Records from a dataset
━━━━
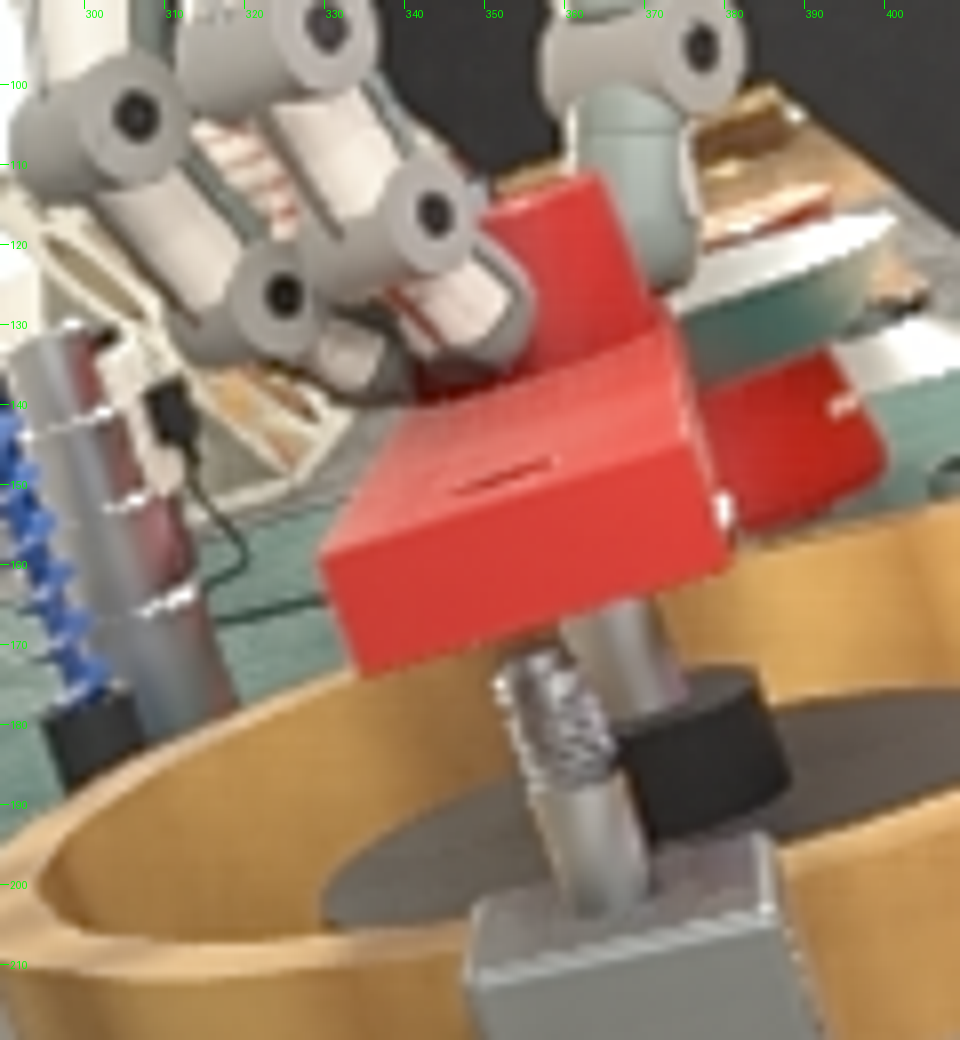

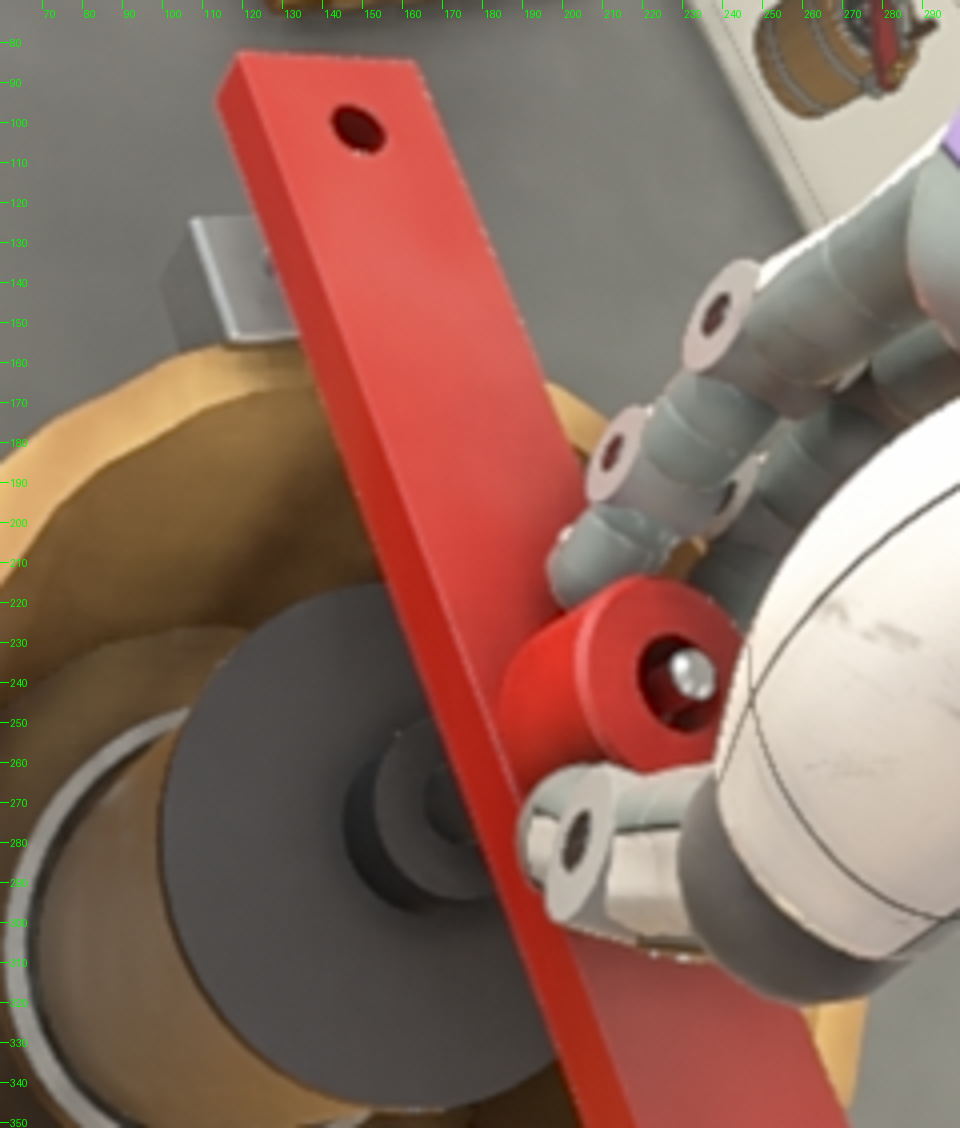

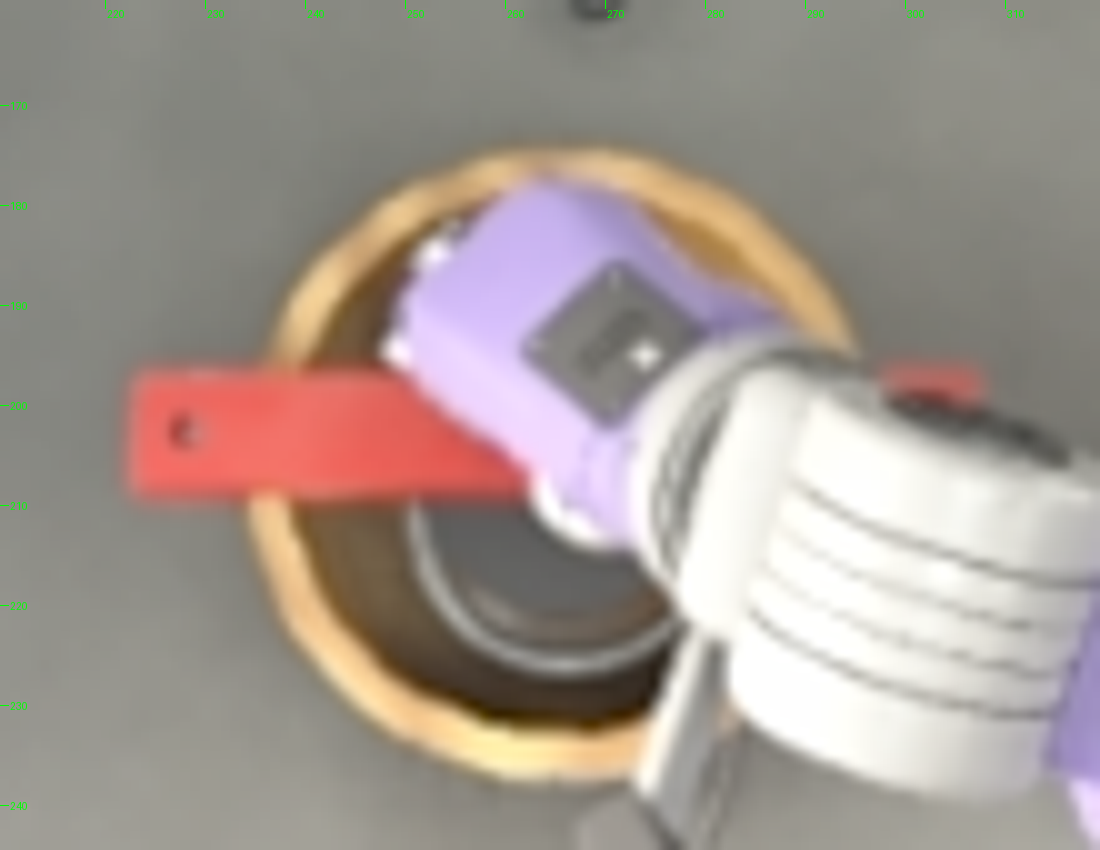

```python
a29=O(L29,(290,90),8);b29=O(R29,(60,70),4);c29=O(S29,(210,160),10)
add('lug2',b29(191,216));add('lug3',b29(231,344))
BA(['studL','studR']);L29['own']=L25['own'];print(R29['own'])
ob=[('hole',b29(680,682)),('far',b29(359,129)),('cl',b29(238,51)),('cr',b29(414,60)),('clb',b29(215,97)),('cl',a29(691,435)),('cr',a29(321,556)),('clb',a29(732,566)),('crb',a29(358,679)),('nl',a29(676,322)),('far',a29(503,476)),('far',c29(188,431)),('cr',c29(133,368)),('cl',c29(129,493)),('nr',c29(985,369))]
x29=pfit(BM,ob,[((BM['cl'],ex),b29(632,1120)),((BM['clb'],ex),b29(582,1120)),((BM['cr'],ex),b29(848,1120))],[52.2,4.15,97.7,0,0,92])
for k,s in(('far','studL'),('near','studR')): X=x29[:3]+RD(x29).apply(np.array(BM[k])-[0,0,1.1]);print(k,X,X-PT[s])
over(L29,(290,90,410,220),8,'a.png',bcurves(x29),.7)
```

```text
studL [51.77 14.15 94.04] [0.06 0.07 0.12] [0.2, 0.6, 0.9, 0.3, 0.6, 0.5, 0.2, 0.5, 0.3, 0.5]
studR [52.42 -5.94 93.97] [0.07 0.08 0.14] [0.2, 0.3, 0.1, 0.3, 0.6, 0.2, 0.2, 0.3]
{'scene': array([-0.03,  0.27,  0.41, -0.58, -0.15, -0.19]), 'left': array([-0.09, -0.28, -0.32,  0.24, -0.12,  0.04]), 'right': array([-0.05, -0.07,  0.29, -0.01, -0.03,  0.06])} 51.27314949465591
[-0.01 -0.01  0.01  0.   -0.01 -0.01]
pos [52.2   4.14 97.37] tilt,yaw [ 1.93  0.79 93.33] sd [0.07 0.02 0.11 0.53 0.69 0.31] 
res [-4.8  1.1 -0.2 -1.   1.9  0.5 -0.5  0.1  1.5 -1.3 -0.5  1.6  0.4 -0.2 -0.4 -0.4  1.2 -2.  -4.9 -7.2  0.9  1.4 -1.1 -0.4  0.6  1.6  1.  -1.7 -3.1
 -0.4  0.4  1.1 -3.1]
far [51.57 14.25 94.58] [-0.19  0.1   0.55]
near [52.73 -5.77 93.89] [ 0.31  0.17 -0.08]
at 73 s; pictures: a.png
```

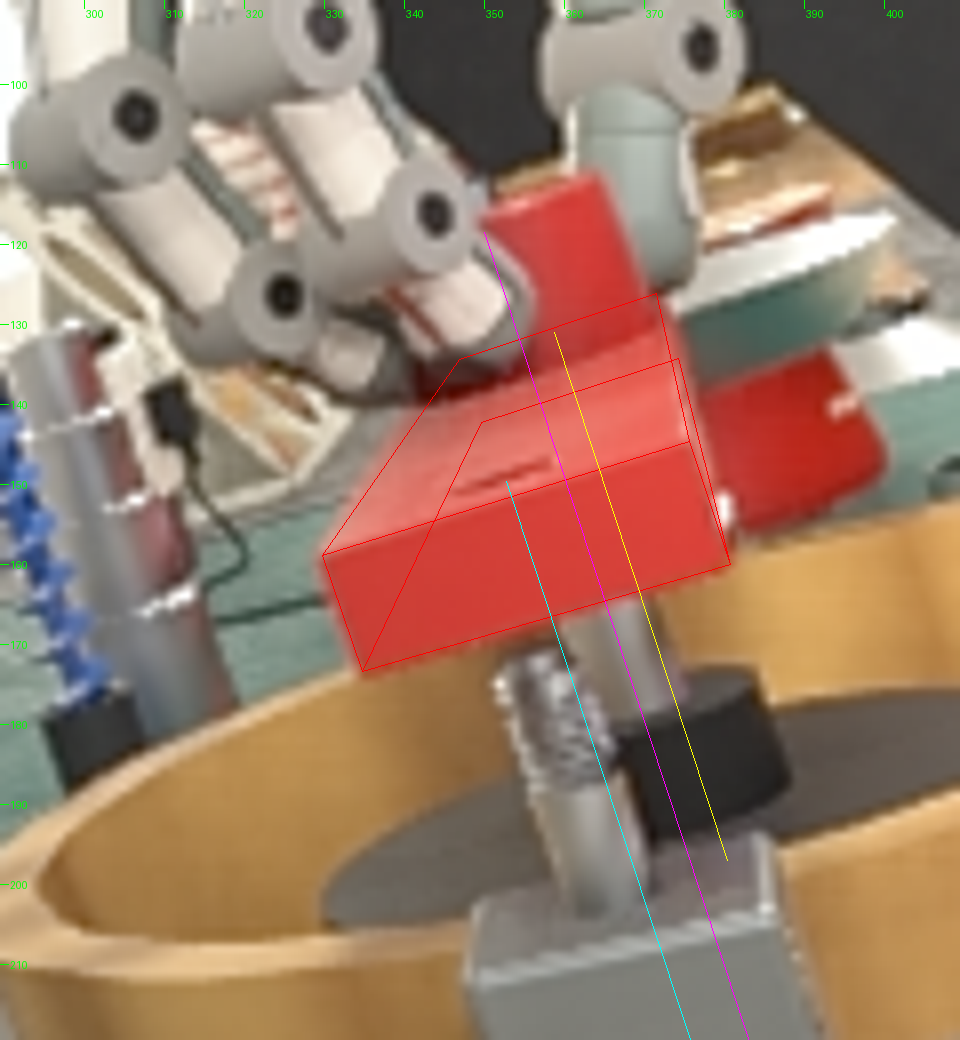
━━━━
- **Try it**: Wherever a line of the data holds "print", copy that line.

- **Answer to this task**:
BA(['studL','studR']);L29['own']=L25['own'];print(R29['own'])
for k,s in(('far','studL'),('near','studR')): X=x29[:3]+RD(x29).apply(np.array(BM[k])-[0,0,1.1]);print(k,X,X-PT[s])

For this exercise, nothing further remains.